Mehmet travaille pour Fedasil (Agence fédérale pour l’accueil des demandeurs d’asile), près de la Gare du Nord à Bruxelles. Il s’agit d’un réfugié kurde de Turquie qui a été forcé de fuir vers l’Europe de l’Ouest.
Parce qu’il était Kurde, il a été la cible de groupes nationalistes radicaux et du service secret de la police jusqu’à ce que sa vie en Turquie devienne trop dangereuse. « À présent, j’arrive à raconter mon histoire», nous confie-t-il tristement, « Avant, j’avais tendance à devenir très émotif. »
« Jusqu’à mes neuf ans, je gardais le troupeau de moutons à la maison. Maintenant, on dit que j’en fais de même avec les gens, comme je suis travailleur social. » plaisante-t-il. À Fedasil, il travaille en tant que personne de contact, facilement accessible, pour les autres réfugiés : en effet, avec son parcours, il est plus à même de comprendre leur situation. « Je suis également impliqué dans SOCIUS et dans de nombreux autres projets. Mes amis turcs disent souvent que je suis trop bien intégré.»
Mehmet a dû fuir son pays parce qu’il n’y était plus en sécurité. Il est arrivé en Belgique où il a été reconnu comme réfugié en 1995.
Durant ses études, Mehmet défendait activement les droits des Kurdes de Turquie, à Erzurum, sa ville universitaire. Au début des années 1990, les Kurdes connaissaient la répression, avec des arrestations arbitraires d’étudiants. En 1991, Mehmet faisait partie d’un parti kurde qu’il avait fondé dans sa ville natale avec des amis de même sensibilité. Il garde un souvenir vivace de sa première arrestation et nous la raconte avec passion : « un fourgon blanc s’est arrêté brusquement sur le trottoir. Deux policiers sont sortis et m’ont forcé à les suivre, mes amis regardaient la scène. J’ai immédiatement compris ce qui m’attendait et j’ai attiré leur attention sur le fait que j’étais en train de me faire enlever, pour qu’ils sachent que ma ‘’disparition’’ n’était pas soudaine. »

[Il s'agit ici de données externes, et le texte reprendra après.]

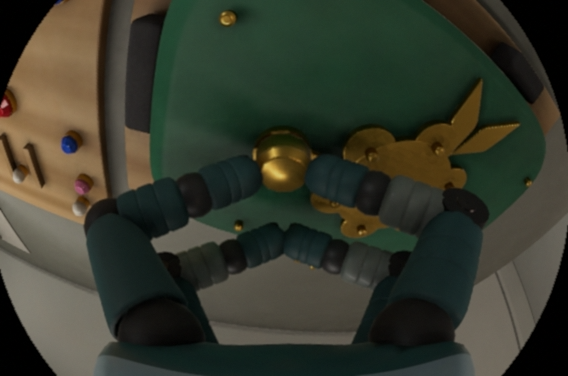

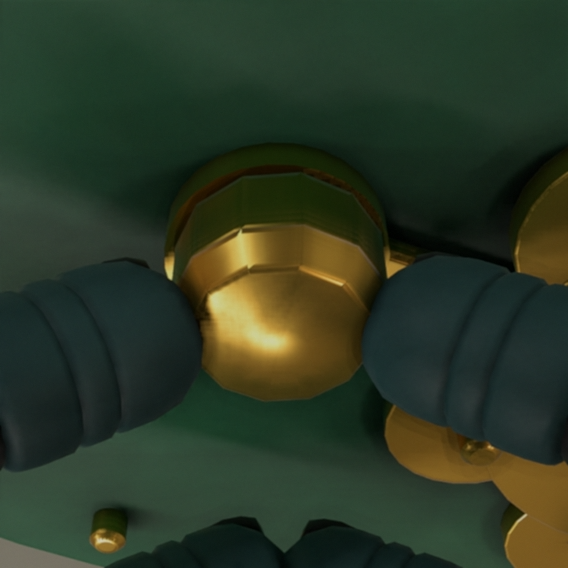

La cause directe de sa fuite a été l’incident de 1994, lorsque Mehmet et ses amis se sont fait attaquer à l’université par un groupe de « Loups gris ». Les « Loups gris » sont un mouvement extrémiste panturque, lié aux mouvements nationalistes de Turquie. Durant les trois dernières décennies du XXème siècle, le groupe a été connu pour ses activités criminelles clandestines, dont la violence organisée à l’encontre des Sunnites, des intellectuels de gauche et des universitaires, mais principalement focalisée sur les Kurdes.

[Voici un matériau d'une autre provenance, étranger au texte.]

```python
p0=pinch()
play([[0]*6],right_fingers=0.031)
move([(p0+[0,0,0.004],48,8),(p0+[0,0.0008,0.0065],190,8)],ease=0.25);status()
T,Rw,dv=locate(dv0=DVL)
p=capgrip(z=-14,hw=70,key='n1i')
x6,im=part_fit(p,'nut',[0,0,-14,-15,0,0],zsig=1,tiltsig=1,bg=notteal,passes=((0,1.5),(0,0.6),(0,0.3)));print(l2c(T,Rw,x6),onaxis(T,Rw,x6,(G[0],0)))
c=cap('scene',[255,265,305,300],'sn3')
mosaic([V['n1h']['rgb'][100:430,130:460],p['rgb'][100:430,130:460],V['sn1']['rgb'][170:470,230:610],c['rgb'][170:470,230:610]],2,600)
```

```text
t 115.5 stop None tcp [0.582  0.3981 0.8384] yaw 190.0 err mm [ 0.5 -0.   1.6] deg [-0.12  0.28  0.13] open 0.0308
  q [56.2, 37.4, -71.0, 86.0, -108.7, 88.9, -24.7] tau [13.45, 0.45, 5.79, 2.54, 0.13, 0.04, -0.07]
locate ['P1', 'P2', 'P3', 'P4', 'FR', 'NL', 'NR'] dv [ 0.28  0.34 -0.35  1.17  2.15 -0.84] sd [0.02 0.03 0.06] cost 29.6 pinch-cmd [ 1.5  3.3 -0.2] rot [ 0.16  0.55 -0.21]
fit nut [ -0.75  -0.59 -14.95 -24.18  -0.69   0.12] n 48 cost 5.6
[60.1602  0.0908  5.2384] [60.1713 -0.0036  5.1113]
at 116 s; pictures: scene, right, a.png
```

Lors de sa première arrestation, Mehmet a été battu et maltraité dans le bureau de police. En Turquie, durant la répression, il était interdit d’écouter de la musique kurde, de porter le Saraj (bandeau kurde porté par les hommes) et même de prononcer le mot « Kurde ». Quiconque était surpris en train de transgresser ces règles pouvait s’attendre à de mauvais traitements, ou pire, à l’emprisonnement. « Ils m’ont demandé qui j’étais, j’ai dit : je vis sous le drapeau turc, je suis Turc mais mes parents sont Kurdes et ne parlent que le kurde. » L’officier l’a frappé à plusieurs reprises à l’arrière de la tête avec son transmetteur radio. « Après ça, ils m’ont emprisonné durant trois jours et ont essayé de me faire craquer mentalement. J’avais 23 ans. »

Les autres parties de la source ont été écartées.